When a critic examines the work of any of the great masters in poetry or painting, he may sometimes examine it by an idea of perfection, in his own mind, which neither that nor any other human work will ever come up to; and as long as he compares it with this standard, he can see nothing in it but faults and imperfections. But when he comes to consider the rank which it ought to hold among other works of the same kind, he necessarily compares it with a very different standard, the common degree of excellence which is usually attained in this particular art; and when he judges of it by this new measure, it may often appear to deserve the highest applause, upon account of its approaching much nearer to perfection than the greater part of those works which can be brought into competition with it.

Following Smith, if we acknowledge the structural impediments to regulatory reform, we must ask how successful the Howard government was relative to other governments. It is easier to be sympathetic to the Coalition when we recognise that no Australian government has ever passed less legislation than its predecessor- regulation appears inevitably to escalate over time.

But that does not mean regulation cannot be restrained. One of the great successes of the Reagan administration was to slow the rate of legislative and regulatory expansion significantly, particularly after the excesses of the Carter years. Data from the Federal Register – which records rules, proposed rules and notices of the federal government – shows clearly that unlike in Australia, during the 1980s the United States saw a notable slowdown in the rate of regulatory growth.

Certainly, slower regulatory growth is not deregulation. There were more pages in the Federal Register at the end of the Reagan administration than at the start.
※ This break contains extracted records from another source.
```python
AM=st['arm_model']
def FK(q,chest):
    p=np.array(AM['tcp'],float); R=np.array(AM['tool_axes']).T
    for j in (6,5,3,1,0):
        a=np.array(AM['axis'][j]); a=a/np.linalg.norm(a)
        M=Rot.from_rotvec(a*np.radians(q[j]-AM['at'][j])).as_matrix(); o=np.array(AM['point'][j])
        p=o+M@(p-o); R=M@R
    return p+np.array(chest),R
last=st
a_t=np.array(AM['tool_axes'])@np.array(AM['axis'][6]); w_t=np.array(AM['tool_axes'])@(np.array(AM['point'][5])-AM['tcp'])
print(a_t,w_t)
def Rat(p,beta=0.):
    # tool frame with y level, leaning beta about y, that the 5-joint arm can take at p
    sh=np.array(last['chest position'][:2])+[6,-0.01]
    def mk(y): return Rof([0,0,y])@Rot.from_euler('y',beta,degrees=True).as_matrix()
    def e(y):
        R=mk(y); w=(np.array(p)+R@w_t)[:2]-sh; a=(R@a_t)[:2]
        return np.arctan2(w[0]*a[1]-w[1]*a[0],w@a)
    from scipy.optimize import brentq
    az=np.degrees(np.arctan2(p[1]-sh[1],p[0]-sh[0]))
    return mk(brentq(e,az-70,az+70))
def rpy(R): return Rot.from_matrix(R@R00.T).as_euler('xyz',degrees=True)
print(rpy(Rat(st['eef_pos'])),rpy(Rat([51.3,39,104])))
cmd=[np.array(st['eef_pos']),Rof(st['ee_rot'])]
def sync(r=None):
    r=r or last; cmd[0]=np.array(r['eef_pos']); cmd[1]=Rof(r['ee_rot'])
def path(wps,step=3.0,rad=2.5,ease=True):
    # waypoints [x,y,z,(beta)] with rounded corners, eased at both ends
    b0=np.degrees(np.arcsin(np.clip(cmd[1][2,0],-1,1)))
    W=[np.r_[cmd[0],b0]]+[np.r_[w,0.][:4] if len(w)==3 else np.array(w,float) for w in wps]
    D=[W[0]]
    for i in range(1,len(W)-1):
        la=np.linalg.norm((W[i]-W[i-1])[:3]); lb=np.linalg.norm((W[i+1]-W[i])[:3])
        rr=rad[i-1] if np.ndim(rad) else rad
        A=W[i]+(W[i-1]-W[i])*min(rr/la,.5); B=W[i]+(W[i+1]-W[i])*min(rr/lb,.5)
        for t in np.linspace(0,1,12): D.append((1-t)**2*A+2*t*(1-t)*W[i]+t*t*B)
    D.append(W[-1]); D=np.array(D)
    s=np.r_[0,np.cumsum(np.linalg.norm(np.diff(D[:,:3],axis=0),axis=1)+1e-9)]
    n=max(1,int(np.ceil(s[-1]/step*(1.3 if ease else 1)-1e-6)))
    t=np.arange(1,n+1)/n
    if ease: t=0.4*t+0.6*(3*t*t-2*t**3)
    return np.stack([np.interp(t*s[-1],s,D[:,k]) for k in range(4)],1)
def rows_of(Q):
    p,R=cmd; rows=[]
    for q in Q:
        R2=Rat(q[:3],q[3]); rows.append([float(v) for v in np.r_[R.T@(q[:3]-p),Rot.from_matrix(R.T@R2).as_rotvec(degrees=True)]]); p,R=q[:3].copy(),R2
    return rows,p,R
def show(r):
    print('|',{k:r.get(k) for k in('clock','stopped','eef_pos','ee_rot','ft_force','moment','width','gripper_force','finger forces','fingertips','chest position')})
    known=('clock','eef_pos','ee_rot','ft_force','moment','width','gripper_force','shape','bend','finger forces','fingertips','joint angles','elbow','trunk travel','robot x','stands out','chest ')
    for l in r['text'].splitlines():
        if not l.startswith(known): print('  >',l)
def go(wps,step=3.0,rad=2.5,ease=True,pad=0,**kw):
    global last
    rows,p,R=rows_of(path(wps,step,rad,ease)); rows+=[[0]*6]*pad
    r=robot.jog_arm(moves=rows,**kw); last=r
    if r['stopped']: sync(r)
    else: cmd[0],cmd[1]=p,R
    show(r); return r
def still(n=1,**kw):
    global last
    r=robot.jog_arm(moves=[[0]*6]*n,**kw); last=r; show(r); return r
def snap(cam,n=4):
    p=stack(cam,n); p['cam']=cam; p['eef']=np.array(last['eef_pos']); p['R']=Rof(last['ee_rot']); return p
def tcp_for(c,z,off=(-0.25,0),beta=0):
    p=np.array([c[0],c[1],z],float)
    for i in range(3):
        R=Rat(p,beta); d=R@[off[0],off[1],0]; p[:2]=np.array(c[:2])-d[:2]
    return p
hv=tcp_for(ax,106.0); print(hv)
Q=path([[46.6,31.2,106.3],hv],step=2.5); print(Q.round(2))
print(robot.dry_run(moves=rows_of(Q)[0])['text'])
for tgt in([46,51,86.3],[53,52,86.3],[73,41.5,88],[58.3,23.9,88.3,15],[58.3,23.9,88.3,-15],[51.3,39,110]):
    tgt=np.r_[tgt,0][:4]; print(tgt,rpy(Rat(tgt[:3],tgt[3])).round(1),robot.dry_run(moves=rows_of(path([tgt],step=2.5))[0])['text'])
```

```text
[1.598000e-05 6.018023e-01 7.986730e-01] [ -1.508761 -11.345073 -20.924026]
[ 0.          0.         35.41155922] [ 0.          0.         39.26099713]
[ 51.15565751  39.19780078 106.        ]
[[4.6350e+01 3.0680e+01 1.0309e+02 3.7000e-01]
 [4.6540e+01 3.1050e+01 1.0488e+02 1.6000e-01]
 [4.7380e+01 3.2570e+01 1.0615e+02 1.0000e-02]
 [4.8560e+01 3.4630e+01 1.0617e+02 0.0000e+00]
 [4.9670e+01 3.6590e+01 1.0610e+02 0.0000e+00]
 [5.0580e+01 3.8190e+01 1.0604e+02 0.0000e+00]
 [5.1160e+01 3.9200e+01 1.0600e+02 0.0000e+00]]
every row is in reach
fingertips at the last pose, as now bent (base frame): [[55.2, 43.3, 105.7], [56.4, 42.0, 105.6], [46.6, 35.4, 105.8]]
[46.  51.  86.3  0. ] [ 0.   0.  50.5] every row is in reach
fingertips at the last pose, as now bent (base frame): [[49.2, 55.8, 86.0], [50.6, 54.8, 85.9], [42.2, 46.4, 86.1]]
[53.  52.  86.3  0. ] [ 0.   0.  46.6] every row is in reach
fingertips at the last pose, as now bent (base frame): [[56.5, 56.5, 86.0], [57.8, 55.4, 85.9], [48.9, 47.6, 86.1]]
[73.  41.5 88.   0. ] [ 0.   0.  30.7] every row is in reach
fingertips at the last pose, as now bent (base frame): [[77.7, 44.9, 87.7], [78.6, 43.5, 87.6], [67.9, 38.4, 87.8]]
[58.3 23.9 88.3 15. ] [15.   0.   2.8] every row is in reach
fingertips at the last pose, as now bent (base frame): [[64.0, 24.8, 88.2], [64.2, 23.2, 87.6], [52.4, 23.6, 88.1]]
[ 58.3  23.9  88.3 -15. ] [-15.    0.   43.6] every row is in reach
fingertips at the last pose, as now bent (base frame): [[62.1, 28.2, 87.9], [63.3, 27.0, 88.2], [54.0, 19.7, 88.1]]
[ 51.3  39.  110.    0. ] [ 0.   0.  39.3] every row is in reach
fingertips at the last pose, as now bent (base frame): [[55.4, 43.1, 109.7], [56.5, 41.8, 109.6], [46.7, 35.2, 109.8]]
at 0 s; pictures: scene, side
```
But the US experience does seem to indicate that growth can be restrained, if not entirely resisted.

So what are the lessons of the Howard era? John Howard was always a passionate supporter of the reform agenda, if not always a passionate reformer. But there is little to suggest that his government was aware of the significance of regulation as a restraint on economic growth, at least until its last few years, when its deregulatory rhetoric became louder. When the Prime Minister’s Taskforce on Reducing the Regulatory Burden reported its findings, the government provided in-principle support for its recommendations but little action.

It is easy for a government to profess its distaste for over-regulation – after all, is there anybody who actually likes “red tape”? – but it is much harder for governments to nominate specific regulations which they have the political will to cull. The regulatory burden is more than the sum of its parts. Individual regulations still have to be removed individually. And when governments try, they come up against the institutional and political interests which have formed around those regulations. For this reason, a program for economy-wide deregulation has to be piecemeal, but systematic.

So if our wishes for deregulation are ever to be indulged, advocates of a free economy and free society have to hope for a political movement that shares our goals. Ronald Reagan may be our closest contemporary who worked to slow, if not reduce, regulation, but history does provide one example of a grand regulatory purge. The English Whigs and early Liberals are one of those rare examples in history that conducted a wide scale regulatory and legislative purge. The English had a long history of mercantilism and state power to recant. It has been estimated that, of the 18,110 Acts which had been passed between Henry III and 1873, four out of five were fully or partly repealed. Both the Reagan administration and the great English liberalisation shows us that deregulation is possible, but doing so requires a formidable dedication to reducing the power and size of government.

This was a dedication the Howard government lacked. In its absence, there was no institutional or philosophical bulwark against regulatory growth, whatever the origins of those regulations. The eleven years of Coalition rule merely illustrates the enormous challenge of reducing the regulatory burden.